Biliyor musun sevgilim… Sen kucağıma yattığında saçlarını okşarken ateş almıyor ellerimi, sana sarılmak yakmıyor bedenimi. Dudaklarını ısırırcasına öpmedim bir kez bile olsun, canın acımasın diye.

Seni kendime çekmeyi başarsam bile, biliyorum ki gizli dünyamdaki hayallerimin başrol oyuncusu asla sen olmayacaksın. Üstünü parçalayıp soyacağım, dudaklarını koparırcasına öpeceğim kişi sen değilsin. Bu hayalin içine seni yerleştirme fikri bile utandırıyor beni, hatta kendimden iğrendiriyor.

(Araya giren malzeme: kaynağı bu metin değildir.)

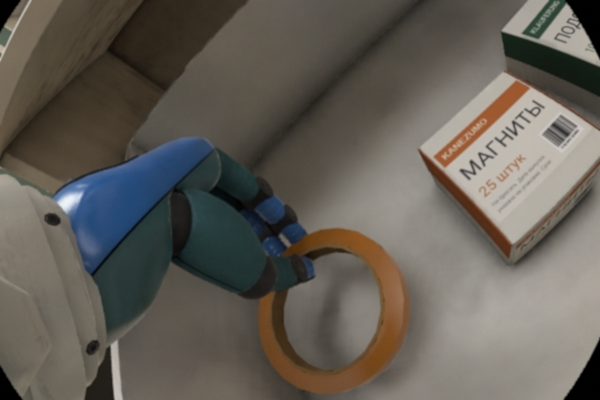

Senelerdir kendime itiraf edememiştim ama artık biliyorum, çocuğum gibi seviyorum seni.

Dedim ya, çok ufaktık tanıştığımızda. Sen tek başına ayakta durmaktan korkan bir kız çocuğu olarak kaldın hep, bir sevgiliden çok güçlü bir babaydı aradığın. Bense babasız büyüdüğümden bu role soyunmaya pek hevesliymişim meğer.

Ve böylece birbirimizin pek çok şeyi olabilecekken, farkına varmadan baba-kız olduk sevgilim.

****

İşte tam da bu yüzden ayrılamayacağımızı içten içe biliyorum… Bir baba çocuğunu nasıl terk edemezse ben de terk edemeyeceğim seni.

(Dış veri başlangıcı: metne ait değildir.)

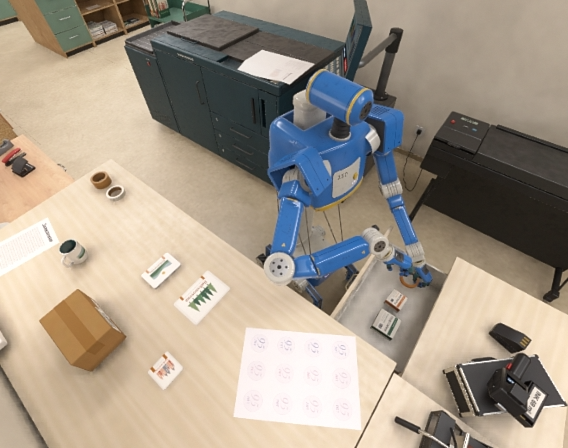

Dünyaya yeni gelmiş bir bebek hayatta kalmak için nasıl çaresiz bakıyorsa annesinin gözlerinin içine, o bakışları hissediyorum gözbebeklerinde.

Elimi tut ve yamacıma gel sevgilim. Güzel yüzünü göreyim, yumuşak, sıcacık avuç içlerini hissedeyim ellerimde. Göğsüme yat ve o ilk tanışmamızdaki şarkıya kulak verelim. Bu sefer bambaşka hislerle…

Come as you are, as you were
As I want you to be
As a friend
As a friend

Biliyorum ki, içimdeki ses peşimi bırakmayacak hiçbir zaman. Emin misin diyecek bana sürekli. Susturacağım. Daha iyisi bana bir gömlek büyük diyeceğim ona. Değişiklik yapmak için çok geç diyeceğim. İnsan çocuğunu terk edebilir mi? diyeceğim.


Gel, baba-kız yolumuza devam edelim sevgilim. Ne de olsa Ateşli sevişmeler sadece filmlerde olur!